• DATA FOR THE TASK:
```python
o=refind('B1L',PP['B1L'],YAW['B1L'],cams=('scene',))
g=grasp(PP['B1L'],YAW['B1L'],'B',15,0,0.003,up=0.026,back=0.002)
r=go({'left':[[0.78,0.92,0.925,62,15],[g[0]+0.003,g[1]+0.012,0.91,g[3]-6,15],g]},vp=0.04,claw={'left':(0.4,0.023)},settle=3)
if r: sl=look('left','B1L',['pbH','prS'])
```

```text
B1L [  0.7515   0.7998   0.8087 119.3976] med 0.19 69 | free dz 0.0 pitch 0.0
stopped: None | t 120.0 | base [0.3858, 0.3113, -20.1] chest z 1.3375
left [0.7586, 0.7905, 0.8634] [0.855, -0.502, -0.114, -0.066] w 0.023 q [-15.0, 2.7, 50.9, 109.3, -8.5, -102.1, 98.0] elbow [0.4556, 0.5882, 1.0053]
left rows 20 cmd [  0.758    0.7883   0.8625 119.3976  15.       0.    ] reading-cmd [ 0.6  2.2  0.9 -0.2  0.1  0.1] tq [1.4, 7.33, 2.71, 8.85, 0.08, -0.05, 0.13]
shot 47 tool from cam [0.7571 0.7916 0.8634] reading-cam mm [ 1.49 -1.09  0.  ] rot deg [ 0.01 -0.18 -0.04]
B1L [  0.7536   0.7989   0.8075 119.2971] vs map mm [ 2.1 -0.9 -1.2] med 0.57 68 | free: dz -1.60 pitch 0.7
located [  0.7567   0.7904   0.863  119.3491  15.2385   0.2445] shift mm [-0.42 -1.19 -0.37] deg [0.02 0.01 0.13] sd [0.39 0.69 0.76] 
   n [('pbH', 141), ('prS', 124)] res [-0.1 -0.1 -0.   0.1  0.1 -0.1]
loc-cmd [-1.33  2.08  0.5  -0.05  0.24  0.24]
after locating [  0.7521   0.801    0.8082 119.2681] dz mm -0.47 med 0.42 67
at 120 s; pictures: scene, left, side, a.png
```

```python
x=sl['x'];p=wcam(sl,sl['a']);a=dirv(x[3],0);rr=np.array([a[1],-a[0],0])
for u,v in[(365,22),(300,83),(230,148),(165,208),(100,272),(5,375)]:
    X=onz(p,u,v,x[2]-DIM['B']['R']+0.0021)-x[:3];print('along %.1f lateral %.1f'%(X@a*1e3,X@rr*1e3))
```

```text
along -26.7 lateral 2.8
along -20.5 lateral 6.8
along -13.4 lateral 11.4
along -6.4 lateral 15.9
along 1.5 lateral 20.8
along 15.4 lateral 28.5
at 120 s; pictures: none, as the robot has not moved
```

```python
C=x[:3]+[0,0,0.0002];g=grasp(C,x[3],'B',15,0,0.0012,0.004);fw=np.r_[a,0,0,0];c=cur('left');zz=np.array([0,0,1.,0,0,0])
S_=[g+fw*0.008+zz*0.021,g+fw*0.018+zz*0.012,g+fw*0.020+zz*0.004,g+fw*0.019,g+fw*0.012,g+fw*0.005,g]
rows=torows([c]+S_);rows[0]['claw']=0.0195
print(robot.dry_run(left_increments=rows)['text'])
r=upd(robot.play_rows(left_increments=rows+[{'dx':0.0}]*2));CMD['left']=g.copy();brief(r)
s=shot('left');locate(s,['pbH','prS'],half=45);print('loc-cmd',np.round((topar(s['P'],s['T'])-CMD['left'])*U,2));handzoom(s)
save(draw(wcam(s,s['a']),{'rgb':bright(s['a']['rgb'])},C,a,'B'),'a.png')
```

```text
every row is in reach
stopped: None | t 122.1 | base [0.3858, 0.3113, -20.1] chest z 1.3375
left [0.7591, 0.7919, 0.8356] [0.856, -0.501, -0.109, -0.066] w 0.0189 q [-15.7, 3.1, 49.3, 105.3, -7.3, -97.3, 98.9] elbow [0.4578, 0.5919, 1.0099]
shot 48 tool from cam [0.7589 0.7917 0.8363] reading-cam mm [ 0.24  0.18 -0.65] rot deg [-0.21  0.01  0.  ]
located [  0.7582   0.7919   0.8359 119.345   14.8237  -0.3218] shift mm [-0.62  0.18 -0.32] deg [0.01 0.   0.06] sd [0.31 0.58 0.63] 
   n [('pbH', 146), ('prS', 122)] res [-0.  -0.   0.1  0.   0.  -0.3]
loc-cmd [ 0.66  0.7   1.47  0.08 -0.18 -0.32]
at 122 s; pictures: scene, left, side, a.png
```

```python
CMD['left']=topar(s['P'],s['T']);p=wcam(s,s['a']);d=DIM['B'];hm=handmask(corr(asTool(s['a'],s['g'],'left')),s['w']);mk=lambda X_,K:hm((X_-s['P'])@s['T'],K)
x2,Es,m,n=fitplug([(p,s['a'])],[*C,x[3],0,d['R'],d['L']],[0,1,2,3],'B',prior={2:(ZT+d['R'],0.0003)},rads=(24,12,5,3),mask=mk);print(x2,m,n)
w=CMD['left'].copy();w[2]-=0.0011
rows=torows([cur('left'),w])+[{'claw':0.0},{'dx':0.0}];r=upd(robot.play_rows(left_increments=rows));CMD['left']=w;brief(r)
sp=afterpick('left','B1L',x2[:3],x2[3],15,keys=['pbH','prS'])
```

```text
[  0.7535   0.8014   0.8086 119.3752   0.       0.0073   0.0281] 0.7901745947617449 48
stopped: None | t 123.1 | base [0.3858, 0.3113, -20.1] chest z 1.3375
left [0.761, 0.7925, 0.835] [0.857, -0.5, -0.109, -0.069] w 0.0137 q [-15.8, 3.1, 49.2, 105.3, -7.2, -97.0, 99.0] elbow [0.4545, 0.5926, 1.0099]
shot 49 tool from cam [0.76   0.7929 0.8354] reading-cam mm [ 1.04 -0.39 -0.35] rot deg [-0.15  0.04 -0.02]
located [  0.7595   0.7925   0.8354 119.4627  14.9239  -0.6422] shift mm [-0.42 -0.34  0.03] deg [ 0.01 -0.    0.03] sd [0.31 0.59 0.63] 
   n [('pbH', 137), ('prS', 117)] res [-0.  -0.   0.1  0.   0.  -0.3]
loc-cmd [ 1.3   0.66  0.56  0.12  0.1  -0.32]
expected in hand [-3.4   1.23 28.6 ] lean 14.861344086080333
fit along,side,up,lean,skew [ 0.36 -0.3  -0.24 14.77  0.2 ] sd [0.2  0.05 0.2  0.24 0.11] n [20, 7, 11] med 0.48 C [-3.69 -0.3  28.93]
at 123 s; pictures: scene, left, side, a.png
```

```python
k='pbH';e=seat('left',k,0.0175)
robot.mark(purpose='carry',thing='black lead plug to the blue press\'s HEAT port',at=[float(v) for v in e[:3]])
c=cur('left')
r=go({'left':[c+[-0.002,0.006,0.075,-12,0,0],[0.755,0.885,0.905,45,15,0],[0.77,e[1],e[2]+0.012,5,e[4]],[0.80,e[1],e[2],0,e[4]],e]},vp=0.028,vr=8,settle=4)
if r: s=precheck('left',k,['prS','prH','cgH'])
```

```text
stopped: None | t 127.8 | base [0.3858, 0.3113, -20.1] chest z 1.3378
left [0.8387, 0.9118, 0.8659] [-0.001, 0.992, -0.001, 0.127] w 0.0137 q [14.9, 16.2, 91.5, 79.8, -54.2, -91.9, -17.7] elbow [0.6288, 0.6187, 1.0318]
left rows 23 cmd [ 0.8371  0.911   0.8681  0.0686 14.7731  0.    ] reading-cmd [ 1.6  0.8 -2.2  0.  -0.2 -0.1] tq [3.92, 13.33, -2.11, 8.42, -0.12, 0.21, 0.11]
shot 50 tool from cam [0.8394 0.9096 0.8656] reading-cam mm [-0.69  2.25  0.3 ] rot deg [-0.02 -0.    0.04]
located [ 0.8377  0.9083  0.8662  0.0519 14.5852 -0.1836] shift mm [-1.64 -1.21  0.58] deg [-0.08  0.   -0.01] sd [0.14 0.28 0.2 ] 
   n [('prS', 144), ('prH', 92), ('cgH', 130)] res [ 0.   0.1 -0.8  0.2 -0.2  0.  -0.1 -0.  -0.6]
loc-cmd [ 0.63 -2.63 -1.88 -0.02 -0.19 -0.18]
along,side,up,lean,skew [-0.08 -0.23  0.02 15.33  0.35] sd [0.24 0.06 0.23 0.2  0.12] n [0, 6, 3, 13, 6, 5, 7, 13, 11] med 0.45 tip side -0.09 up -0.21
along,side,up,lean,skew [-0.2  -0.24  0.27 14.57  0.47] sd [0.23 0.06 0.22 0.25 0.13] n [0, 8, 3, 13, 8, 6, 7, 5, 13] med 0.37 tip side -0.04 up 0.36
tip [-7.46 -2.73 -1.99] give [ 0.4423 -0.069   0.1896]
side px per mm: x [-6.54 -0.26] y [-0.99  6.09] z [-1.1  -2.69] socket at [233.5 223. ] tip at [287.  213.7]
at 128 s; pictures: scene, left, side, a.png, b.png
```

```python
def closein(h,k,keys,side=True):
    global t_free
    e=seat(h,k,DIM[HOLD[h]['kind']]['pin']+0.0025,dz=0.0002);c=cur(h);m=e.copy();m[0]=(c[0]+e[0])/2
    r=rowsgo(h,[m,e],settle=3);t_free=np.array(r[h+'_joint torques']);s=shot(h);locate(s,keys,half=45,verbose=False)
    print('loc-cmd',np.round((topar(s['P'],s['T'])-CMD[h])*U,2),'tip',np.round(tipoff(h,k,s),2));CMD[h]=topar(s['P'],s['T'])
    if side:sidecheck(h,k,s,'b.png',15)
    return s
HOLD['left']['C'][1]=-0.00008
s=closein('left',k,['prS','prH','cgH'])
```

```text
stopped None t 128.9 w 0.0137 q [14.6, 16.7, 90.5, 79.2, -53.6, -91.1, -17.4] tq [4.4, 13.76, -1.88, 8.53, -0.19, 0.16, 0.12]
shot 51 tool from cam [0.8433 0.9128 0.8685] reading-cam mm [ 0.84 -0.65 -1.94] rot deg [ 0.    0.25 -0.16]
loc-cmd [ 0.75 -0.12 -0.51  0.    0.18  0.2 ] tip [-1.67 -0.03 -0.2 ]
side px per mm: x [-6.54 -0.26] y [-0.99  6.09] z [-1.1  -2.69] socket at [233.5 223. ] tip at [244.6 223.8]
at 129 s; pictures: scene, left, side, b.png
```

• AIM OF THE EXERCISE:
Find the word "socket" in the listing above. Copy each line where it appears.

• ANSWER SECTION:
side px per mm: x [-6.54 -0.26] y [-0.99  6.09] z [-1.1  -2.69] socket at [233.5 223. ] tip at [287.  213.7]
side px per mm: x [-6.54 -0.26] y [-0.99  6.09] z [-1.1  -2.69] socket at [233.5 223. ] tip at [244.6 223.8]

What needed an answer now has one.